Furthermore, to understand the propagation of rainfall error into the predicted runoff, hydrologic model simulations were implemented. GSSHA, a physically-based fully distributed hydrologic model, forced with those ten satellite-based precipitation products, was used to simulate the rainfall-runoff relationship for the basins. The most widely used model evaluation criteria such as Nash-Sutcliffe, PBIAS, nRMSE, and relative error were used in the assessment of both precipitation and hydrographs of the outlet.
The products underestimated the storm events in relation to the radar product Stage IV. This pattern was seen in several other studies over various regions of the world [14
]. Moreover, the satellite-based precipitation products showed a very compact distribution in all the evaluation criteria in the case of the largest basin. Both products of CMORPH showed a very high correlation in all spatial domains and was reflected with an average Nash-Sutcliffe coefficient of 0.81. GPM Early was found to be inconsistent with a very high variance of Nash coefficient in all spatial domains (from −0.46 to 0.38), however, the variance was decreased as the watershed size increased. This is mainly due to the smoothing caused by averaging over a larger area. Among all GPM products, the Final product underestimated rainfall most, indicating that the methodology used to prepare the product (using climatology and rain gauges) probably was not able to capture the areas and/or periods of very intense localized rainfall. Surprisingly, TRMM also showed a very high variance in all the performance statics, especially in the two small watersheds (from −4.0 to 0.99 with an average of 0.16). In contrast, the TRMM RT (non-gauge corrected product of TRMM) product showed relatively better performance of Nash-Sutcliffe with an average of 0.39 and a range from 0.05 to 0.82.

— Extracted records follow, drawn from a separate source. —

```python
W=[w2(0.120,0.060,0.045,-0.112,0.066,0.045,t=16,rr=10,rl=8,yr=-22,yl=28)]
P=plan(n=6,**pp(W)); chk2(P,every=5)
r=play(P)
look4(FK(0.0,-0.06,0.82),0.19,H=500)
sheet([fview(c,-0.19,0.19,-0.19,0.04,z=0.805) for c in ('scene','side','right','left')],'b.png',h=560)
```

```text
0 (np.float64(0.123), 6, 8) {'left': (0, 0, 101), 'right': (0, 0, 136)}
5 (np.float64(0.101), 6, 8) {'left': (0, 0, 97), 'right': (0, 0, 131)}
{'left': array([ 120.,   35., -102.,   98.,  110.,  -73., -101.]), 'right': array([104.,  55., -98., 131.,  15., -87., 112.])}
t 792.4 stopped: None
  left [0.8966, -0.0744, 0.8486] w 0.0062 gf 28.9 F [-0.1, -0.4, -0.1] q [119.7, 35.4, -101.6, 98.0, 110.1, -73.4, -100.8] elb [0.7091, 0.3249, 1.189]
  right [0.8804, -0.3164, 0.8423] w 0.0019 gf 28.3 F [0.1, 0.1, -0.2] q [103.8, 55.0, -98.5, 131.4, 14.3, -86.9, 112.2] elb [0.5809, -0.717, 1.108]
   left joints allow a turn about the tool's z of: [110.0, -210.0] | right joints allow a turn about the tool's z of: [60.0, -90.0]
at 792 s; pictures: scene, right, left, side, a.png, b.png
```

The pattern of the precipitation estimates was also reflected on the simulated hydrograph forced by the precipitation products. The average Nash-Sutcliffe coefficient was reduced from 0.81 in precipitation to 0.58 in the runoff for CMORPH. CMORPH product showed higher Nash coefficient in Little Blanco (the smallest basin) but as the size of the watershed increased, the performance was seen to plummet. A similar pattern was observed in most of the products when moving from Little Blanco to Guadalupe. However, the increase in the spatial domain of the watershed improved the performance of the GPM Late product across all the criteria.
The error was seen to amplify as it propagated from the precipitation dataset to the hydrograph at the outlet. The propagation was magnified in all of the evaluation criteria except in the case of the streamflow PBIAS. Moreover, the pattern was seen across all the spatial domains in the same manner. The scale effect of the spatial domains does not seem to affect the error propagation as it was very close in all of the evaluation criteria.
In summary, the satellite-based precipitation products provide very high spatiotemporal resolution precipitation estimates. However, the estimates lack accuracy, especially at a local scale. The products underestimate heavy storm events significantly, and the errors were amplified in the runoff hydrographs generated.